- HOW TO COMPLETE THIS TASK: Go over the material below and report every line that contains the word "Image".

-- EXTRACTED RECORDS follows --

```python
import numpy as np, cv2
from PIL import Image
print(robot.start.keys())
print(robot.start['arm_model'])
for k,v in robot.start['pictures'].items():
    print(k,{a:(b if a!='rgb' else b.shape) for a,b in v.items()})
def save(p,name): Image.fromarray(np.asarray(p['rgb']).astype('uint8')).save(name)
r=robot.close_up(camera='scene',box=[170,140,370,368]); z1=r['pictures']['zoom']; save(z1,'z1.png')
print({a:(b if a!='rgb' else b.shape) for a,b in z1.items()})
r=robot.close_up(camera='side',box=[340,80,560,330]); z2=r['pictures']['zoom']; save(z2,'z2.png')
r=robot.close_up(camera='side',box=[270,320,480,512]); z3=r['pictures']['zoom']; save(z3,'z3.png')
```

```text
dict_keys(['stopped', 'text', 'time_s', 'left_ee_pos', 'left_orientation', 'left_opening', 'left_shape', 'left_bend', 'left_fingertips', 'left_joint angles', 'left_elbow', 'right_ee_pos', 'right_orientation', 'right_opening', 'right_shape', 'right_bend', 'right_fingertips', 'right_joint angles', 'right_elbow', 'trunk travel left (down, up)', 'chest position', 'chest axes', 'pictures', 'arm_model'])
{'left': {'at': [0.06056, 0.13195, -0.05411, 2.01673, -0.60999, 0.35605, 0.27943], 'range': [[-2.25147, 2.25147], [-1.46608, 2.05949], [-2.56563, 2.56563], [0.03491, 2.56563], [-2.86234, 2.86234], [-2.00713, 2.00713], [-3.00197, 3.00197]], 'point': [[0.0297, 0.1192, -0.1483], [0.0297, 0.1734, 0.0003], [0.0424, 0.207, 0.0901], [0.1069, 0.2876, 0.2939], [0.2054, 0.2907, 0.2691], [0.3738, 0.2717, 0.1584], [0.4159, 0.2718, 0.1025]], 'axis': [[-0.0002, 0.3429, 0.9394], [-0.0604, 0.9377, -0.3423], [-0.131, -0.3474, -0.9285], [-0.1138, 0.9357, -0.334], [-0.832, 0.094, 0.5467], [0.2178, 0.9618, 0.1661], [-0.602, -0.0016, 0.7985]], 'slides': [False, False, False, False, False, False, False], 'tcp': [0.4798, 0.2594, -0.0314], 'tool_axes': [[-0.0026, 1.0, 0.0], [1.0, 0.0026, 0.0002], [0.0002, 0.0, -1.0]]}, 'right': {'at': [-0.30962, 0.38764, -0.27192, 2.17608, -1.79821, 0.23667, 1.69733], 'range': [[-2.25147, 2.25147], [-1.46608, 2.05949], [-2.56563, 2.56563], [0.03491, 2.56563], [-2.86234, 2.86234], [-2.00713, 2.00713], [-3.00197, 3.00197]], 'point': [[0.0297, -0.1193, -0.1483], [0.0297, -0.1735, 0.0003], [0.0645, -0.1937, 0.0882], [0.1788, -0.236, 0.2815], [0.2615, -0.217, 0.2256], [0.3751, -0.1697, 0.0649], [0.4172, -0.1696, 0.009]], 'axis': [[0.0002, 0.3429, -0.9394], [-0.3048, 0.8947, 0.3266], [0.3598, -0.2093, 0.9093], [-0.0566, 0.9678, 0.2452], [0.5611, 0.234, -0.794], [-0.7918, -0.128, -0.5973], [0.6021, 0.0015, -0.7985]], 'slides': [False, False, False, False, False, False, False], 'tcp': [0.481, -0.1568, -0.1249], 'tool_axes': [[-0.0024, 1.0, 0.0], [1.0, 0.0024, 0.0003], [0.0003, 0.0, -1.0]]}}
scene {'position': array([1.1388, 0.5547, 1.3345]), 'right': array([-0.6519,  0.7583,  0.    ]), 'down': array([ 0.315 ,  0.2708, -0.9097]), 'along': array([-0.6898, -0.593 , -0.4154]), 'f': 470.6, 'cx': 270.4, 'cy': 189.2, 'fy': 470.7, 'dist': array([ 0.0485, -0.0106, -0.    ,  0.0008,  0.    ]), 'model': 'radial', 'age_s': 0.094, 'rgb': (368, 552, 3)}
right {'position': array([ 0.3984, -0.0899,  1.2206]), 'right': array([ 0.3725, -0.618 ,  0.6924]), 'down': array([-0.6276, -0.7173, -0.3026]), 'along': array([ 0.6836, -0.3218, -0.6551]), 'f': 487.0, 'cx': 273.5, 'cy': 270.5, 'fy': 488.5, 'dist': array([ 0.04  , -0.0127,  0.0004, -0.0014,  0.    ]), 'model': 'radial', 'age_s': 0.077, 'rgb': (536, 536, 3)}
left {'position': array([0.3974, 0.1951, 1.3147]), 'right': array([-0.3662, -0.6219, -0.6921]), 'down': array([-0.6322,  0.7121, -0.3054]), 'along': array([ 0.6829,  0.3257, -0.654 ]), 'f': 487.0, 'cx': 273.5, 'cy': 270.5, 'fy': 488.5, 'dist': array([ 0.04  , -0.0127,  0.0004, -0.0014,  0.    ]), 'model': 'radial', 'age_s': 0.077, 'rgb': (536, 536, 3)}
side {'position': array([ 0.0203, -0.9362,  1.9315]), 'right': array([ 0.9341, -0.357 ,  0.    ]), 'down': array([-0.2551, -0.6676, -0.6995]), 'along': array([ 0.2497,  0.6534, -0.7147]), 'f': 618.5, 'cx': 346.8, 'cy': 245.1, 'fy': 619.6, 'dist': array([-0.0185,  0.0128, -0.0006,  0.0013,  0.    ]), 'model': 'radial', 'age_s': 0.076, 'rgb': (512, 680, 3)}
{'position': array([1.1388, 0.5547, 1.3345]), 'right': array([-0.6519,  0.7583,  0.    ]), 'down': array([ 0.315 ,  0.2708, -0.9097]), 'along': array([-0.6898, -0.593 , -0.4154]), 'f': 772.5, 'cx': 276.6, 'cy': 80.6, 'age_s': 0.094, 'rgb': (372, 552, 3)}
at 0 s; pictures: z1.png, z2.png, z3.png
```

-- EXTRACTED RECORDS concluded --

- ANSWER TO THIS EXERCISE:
from PIL import Image
def save(p,name): Image.fromarray(np.asarray(p['rgb']).astype('uint8')).save(name)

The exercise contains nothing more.